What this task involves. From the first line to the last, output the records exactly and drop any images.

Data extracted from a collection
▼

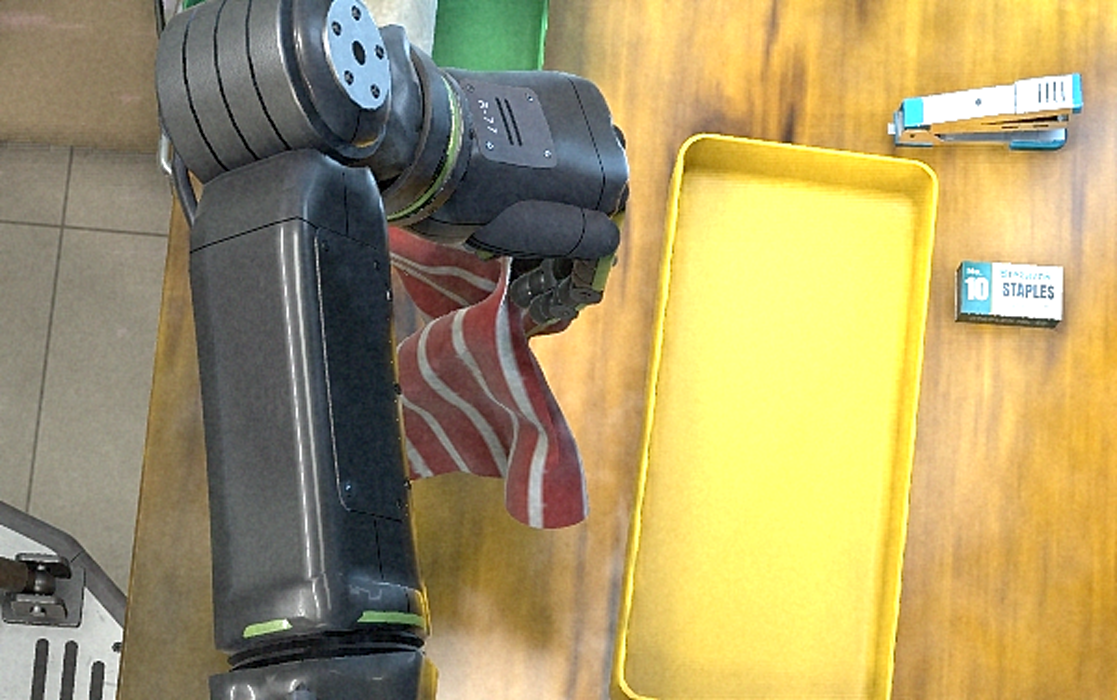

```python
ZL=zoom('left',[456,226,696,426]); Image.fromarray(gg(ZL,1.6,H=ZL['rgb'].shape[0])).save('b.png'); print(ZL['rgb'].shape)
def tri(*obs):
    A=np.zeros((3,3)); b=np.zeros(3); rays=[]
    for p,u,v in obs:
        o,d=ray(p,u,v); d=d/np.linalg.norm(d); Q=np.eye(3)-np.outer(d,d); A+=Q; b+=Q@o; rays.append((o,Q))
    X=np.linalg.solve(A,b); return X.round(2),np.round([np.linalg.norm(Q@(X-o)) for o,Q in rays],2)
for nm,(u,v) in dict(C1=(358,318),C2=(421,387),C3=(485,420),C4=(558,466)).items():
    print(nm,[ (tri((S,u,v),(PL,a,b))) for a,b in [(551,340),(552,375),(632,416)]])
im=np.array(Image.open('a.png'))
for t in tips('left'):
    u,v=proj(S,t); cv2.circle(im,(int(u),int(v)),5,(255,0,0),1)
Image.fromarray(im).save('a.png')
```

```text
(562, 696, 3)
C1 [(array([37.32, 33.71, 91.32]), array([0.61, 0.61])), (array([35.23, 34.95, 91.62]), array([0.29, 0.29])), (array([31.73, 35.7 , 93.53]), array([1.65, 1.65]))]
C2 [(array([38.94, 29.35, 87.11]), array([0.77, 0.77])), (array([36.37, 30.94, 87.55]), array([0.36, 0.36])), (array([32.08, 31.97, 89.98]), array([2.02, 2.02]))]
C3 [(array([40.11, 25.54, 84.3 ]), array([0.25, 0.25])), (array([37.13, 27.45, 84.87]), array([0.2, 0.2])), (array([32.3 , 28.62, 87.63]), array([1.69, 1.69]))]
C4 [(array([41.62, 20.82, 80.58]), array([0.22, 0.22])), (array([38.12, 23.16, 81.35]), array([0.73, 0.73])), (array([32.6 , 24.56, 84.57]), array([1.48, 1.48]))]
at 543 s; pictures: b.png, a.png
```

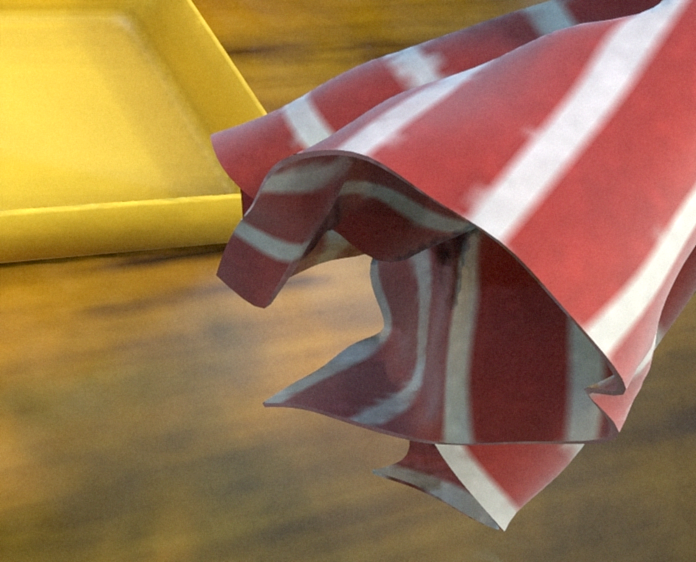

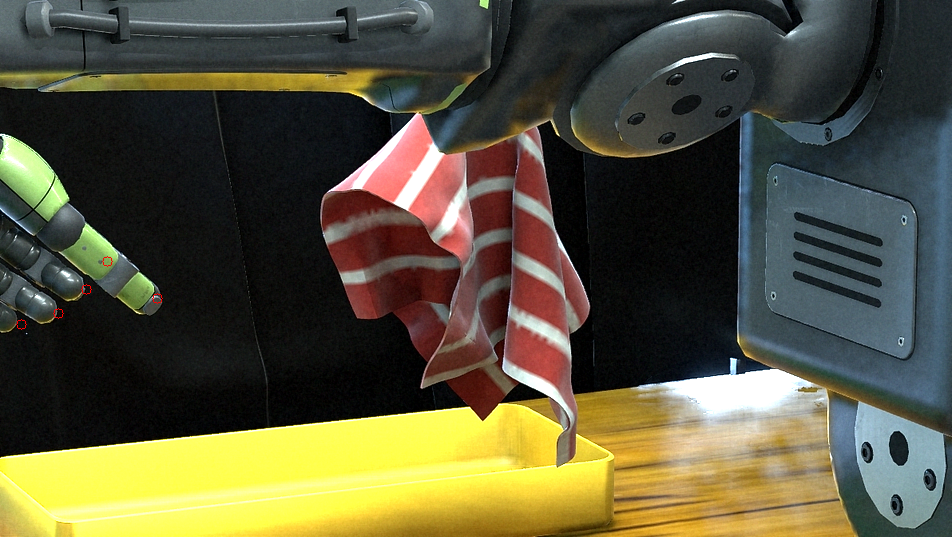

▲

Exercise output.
```python
ZL=zoom('left',[456,226,696,426]); Image.fromarray(gg(ZL,1.6,H=ZL['rgb'].shape[0])).save('b.png'); print(ZL['rgb'].shape)
def tri(*obs):
    A=np.zeros((3,3)); b=np.zeros(3); rays=[]
    for p,u,v in obs:
        o,d=ray(p,u,v); d=d/np.linalg.norm(d); Q=np.eye(3)-np.outer(d,d); A+=Q; b+=Q@o; rays.append((o,Q))
    X=np.linalg.solve(A,b); return X.round(2),np.round([np.linalg.norm(Q@(X-o)) for o,Q in rays],2)
for nm,(u,v) in dict(C1=(358,318),C2=(421,387),C3=(485,420),C4=(558,466)).items():
    print(nm,[ (tri((S,u,v),(PL,a,b))) for a,b in [(551,340),(552,375),(632,416)]])
im=np.array(Image.open('a.png'))
for t in tips('left'):
    u,v=proj(S,t); cv2.circle(im,(int(u),int(v)),5,(255,0,0),1)
Image.fromarray(im).save('a.png')
```

```text
(562, 696, 3)
C1 [(array([37.32, 33.71, 91.32]), array([0.61, 0.61])), (array([35.23, 34.95, 91.62]), array([0.29, 0.29])), (array([31.73, 35.7 , 93.53]), array([1.65, 1.65]))]
C2 [(array([38.94, 29.35, 87.11]), array([0.77, 0.77])), (array([36.37, 30.94, 87.55]), array([0.36, 0.36])), (array([32.08, 31.97, 89.98]), array([2.02, 2.02]))]
C3 [(array([40.11, 25.54, 84.3 ]), array([0.25, 0.25])), (array([37.13, 27.45, 84.87]), array([0.2, 0.2])), (array([32.3 , 28.62, 87.63]), array([1.69, 1.69]))]
C4 [(array([41.62, 20.82, 80.58]), array([0.22, 0.22])), (array([38.12, 23.16, 81.35]), array([0.73, 0.73])), (array([32.6 , 24.56, 84.57]), array([1.48, 1.48]))]
at 543 s; pictures: b.png, a.png
```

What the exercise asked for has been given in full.